- Culture
- 03 Apr 17
Chilling autopsy-based horror film plays with gender and genre
The body of a woman is found buried in the foundations of a house, which has recently been the site of a mysterious mass murder. The woman has been preserved almost unnaturally well – the perfect specimen for a father-son combination to observe and dissect.
As the autopsy progresses, she also becomes the ideal body for the typically masculine horror movie gaze to dissect. She’s young and beautiful, her cold skin clear, her lifeless body slim and toned. Her breasts are exposed, and her clouded eyes will never catch you looking at them.
Or will she?
Norwegian director Andre Ovredal plays with tropes of genre and gender in this clever horror film. As Brian Cox and Emile Hirsch set out to discover the cause of the woman’s death, their actions as coroners echo what history and Hollywood have both done to women; dissected them without mercy to satiate men’s curiosity and desire for objectification, for power, for a puzzle.

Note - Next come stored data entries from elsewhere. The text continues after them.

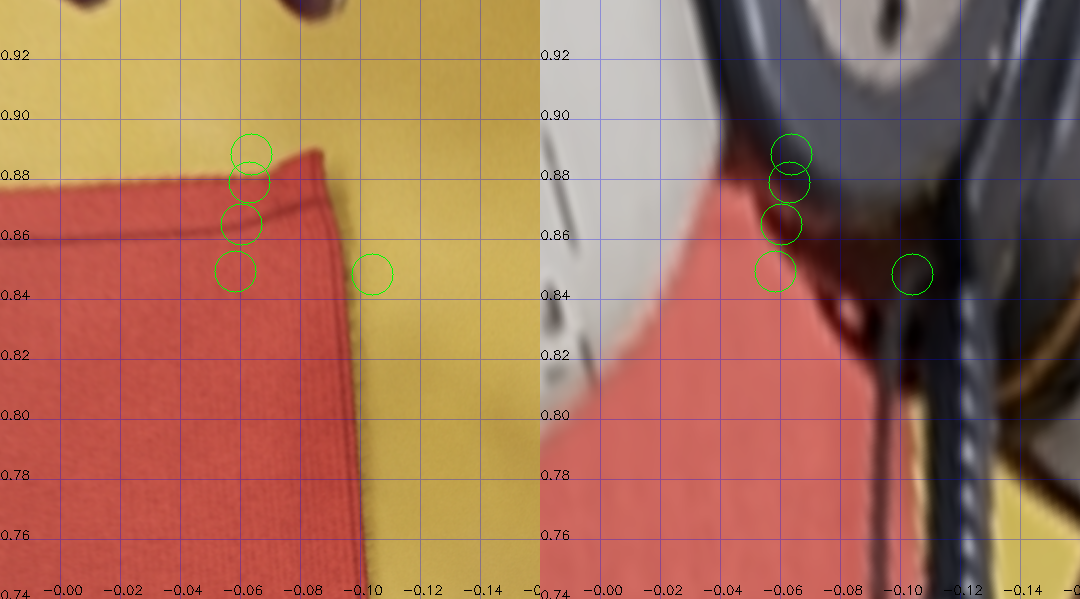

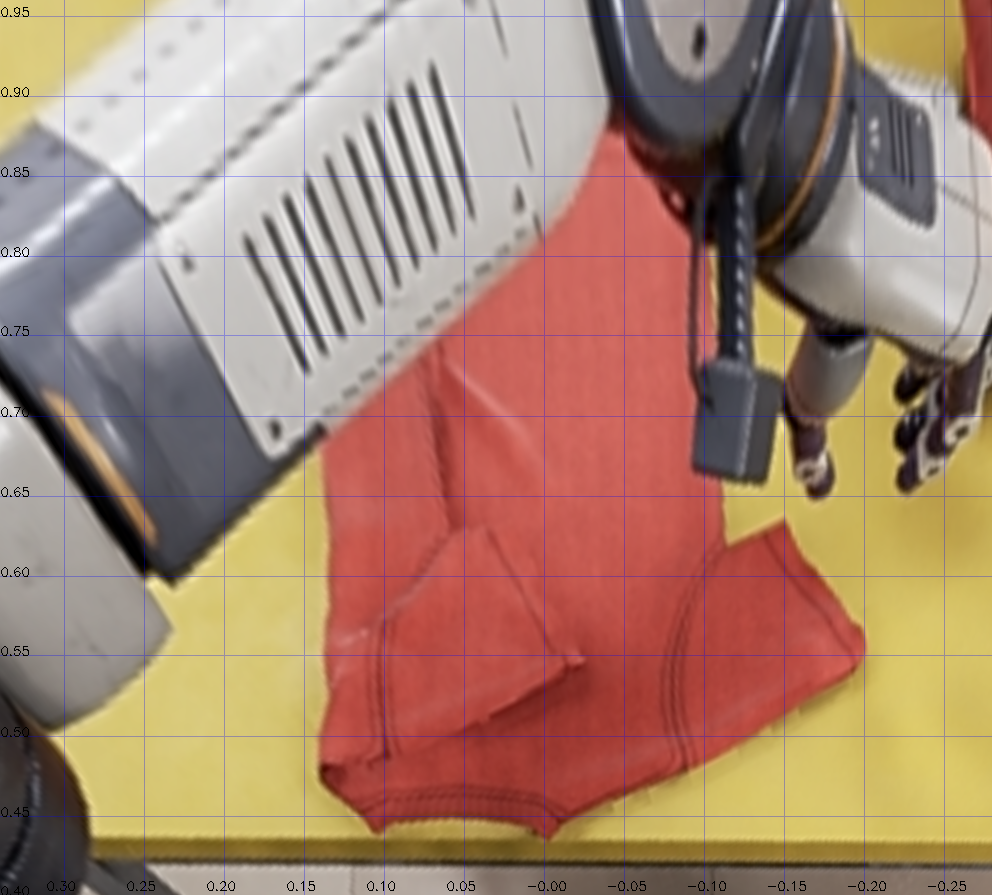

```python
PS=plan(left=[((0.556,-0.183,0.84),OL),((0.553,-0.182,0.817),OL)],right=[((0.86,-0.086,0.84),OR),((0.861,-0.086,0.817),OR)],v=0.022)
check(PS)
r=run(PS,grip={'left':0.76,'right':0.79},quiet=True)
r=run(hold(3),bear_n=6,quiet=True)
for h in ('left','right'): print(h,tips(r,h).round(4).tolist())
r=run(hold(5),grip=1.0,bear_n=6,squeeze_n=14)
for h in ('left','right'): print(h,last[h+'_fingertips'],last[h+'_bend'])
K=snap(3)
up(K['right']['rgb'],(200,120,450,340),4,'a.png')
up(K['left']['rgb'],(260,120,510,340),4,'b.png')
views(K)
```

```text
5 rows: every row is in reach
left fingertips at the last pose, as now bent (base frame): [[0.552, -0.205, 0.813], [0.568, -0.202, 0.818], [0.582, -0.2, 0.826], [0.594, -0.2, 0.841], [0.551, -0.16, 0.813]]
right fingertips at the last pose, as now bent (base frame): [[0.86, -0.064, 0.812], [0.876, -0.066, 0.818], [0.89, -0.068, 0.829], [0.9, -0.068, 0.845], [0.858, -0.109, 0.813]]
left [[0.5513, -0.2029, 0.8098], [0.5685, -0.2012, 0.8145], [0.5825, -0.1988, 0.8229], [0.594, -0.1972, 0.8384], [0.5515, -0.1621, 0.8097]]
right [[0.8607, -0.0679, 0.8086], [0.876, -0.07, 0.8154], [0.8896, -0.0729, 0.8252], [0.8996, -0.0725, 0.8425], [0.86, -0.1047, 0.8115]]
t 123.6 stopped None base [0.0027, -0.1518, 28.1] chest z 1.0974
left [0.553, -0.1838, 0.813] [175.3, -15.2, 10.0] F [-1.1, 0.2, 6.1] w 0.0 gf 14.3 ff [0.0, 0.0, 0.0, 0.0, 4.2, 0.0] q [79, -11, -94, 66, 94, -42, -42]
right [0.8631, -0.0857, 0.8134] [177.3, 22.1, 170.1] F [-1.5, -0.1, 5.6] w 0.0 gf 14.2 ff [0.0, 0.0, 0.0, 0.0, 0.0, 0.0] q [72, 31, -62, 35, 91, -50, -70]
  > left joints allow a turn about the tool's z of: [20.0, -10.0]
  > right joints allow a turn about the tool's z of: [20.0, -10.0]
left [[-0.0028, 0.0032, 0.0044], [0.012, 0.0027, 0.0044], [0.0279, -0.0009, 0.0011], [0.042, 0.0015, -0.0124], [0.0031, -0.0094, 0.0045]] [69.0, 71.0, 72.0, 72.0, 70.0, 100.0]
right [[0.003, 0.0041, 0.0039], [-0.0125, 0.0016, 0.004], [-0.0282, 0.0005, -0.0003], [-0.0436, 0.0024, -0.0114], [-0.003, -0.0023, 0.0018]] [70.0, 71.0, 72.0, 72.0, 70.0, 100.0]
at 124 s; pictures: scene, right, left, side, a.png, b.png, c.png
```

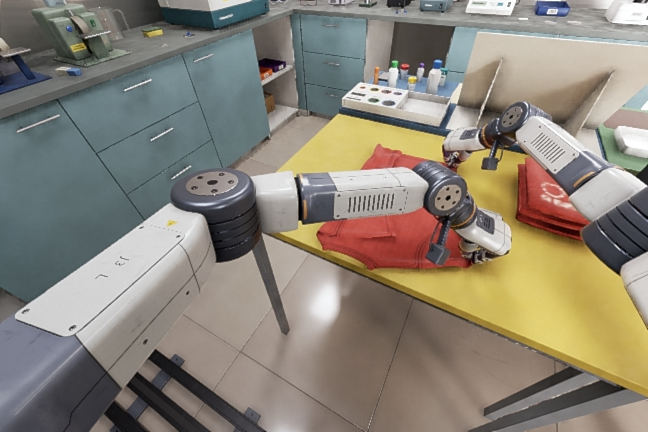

Ovredal evokes this with the chilling precision of his characters’ scalpel, showing the ease with which they slice through her chest, peel back her skin, cut through bone and remove her heart. “It’s not gore, not excess, it’s necessary!” one of them declares defensively.
But this time, their work has a critic. As Jane Doe’s (Olwen Kelly) seemingly perfect body reveals dark secrets of men and of herself, father and son are forced to reckon with their actions – and her reaction.
Set in a claustrophobic, subterranean morgue in Virginia, cinematographer Roman Osin paints with a dank and murky palette, evoking Jane Doe’s experiences underground. The medical autopsies are filmed with an unflinching gaze, which makes the eerie unseen presence all the more disturbing.